DNA phenotyping to reveal ancestry eye colour
Written by Dan Box, Crime reporter for The Australian
Australian police will soon be able to use DNA technology that predicts a suspect’s ancestry and the colour of their eyes or hair, and can potentially generate a computer image of their face.
The new science of DNA phenotyping has the potential to revolutionise criminal investigations. It has already been used by US police to recreate the faces of a triple-murder suspect and of a victim whose headless body was discovered in 1988.
While DNA is already a mainstay of criminal investigations, police rely largely on samples taken from a crime scene matching profiles held on a national database of known offenders, or taken from a suspect.
Phenotyping, which analyses known markers in the genetic material we inherit from our parents, means that even with no DNA match, detectives can base their investigation on what they expect a suspect would look like.
In March, the NSW Forensic & Analytical Science Service, which analyses DNA for the state’s police, held a week-long test of the technology for law-enforcement and government agencies across the country, including the Australian Defence Force.

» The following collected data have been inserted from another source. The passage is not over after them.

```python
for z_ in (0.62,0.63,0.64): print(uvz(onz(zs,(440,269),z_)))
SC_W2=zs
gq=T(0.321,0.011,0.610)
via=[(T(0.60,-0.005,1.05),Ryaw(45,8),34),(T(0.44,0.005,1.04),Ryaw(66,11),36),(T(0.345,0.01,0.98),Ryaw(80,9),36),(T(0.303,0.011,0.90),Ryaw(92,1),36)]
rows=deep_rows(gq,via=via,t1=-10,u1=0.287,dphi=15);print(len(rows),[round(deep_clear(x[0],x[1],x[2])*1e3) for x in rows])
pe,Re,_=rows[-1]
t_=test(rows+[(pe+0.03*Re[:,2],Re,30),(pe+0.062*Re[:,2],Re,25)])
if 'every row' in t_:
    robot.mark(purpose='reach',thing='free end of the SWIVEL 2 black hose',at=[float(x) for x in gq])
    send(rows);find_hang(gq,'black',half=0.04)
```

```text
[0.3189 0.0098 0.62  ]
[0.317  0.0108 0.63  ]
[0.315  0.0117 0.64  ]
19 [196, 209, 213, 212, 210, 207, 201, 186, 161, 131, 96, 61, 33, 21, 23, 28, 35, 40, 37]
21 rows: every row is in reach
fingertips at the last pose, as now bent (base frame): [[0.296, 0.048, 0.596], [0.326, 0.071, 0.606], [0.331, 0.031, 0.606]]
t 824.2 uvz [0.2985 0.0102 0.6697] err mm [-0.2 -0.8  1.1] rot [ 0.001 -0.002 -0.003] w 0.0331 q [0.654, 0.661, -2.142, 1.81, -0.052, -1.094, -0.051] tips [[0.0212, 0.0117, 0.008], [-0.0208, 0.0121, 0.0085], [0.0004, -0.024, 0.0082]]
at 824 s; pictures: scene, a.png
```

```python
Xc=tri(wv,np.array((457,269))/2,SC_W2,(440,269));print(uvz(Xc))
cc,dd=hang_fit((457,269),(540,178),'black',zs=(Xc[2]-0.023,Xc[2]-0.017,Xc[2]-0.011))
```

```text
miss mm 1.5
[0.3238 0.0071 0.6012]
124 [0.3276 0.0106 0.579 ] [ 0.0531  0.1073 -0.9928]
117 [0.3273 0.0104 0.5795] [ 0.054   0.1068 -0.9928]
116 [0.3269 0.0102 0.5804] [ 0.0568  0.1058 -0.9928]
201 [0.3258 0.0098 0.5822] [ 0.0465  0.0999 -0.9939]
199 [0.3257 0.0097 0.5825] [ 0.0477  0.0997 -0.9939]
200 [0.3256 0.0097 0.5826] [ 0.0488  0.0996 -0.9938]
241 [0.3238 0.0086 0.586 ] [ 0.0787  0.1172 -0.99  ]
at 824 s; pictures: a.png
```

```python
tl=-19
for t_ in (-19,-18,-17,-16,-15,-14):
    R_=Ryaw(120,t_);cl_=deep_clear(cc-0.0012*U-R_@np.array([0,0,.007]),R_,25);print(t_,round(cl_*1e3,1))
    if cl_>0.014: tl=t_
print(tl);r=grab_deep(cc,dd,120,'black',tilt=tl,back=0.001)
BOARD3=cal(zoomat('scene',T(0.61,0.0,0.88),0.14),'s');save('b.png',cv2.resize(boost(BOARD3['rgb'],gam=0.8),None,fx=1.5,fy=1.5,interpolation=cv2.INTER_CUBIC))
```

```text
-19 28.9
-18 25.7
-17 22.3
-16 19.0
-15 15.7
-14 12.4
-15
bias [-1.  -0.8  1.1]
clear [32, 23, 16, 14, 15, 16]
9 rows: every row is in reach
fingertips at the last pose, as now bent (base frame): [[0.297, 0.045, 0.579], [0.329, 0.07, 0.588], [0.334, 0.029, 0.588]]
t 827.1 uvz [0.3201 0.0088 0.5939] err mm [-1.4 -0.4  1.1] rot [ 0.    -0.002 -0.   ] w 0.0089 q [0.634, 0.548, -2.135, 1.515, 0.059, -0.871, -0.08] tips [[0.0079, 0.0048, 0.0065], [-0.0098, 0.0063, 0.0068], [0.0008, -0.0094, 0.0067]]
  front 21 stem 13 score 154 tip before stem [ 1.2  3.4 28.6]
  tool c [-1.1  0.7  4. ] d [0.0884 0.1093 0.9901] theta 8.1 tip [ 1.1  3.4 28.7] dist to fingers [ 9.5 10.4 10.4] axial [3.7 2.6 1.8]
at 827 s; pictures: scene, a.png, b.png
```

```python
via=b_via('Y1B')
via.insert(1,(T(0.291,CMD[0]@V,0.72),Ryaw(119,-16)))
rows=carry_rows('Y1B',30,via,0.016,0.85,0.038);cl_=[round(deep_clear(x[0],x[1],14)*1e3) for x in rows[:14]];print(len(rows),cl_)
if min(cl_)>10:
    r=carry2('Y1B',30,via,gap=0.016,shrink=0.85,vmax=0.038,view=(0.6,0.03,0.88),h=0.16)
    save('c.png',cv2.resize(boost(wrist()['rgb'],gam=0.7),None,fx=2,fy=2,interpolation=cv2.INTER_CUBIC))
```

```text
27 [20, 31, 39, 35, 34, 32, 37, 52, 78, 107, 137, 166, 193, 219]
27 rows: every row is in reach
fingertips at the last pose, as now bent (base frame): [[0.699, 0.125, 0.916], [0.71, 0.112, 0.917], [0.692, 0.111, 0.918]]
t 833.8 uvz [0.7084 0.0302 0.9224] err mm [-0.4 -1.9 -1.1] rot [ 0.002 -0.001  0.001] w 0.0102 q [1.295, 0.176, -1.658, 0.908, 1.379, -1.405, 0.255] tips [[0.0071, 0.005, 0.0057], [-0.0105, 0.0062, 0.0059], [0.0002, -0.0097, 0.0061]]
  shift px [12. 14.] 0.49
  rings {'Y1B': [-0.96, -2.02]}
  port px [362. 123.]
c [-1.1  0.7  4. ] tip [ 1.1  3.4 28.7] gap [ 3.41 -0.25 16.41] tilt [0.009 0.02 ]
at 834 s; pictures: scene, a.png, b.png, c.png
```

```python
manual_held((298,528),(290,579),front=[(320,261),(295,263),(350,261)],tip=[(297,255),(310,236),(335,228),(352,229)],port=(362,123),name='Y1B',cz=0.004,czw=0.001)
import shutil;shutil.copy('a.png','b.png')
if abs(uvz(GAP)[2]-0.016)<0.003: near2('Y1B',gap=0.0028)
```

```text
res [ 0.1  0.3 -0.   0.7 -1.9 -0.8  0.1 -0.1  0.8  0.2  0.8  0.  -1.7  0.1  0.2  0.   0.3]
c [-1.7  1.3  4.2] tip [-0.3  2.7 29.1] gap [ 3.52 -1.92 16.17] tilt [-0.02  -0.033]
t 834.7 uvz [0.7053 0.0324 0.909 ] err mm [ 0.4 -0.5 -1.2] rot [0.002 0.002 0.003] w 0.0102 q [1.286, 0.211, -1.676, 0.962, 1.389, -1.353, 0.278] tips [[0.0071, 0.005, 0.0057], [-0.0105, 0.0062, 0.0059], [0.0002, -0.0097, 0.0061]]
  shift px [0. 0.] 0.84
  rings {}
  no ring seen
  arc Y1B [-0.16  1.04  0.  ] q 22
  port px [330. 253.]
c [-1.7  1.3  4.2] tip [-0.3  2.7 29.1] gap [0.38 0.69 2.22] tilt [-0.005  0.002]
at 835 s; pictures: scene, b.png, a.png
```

Sharon Neville, the deputy director of criminalistics for NSW Health Pathology, said: “We’re certainly very interested in the technology. There’s no question that it’s going to be coming on board. Everyone wants to offer it for their police service and their justice system.”
The Australian Federal Police is understood to be the closest of the police forces to introducing the technique, potentially within months, although it has declined requests to comment.
The University of Canberra secured funding in June to develop a laboratory that will use DNA to determine a person’s geographic ancestry, and plans to offer the service to police from next year. “It’s a way of narrowing a large pool of suspects,” said associate professor Dennis McNevin.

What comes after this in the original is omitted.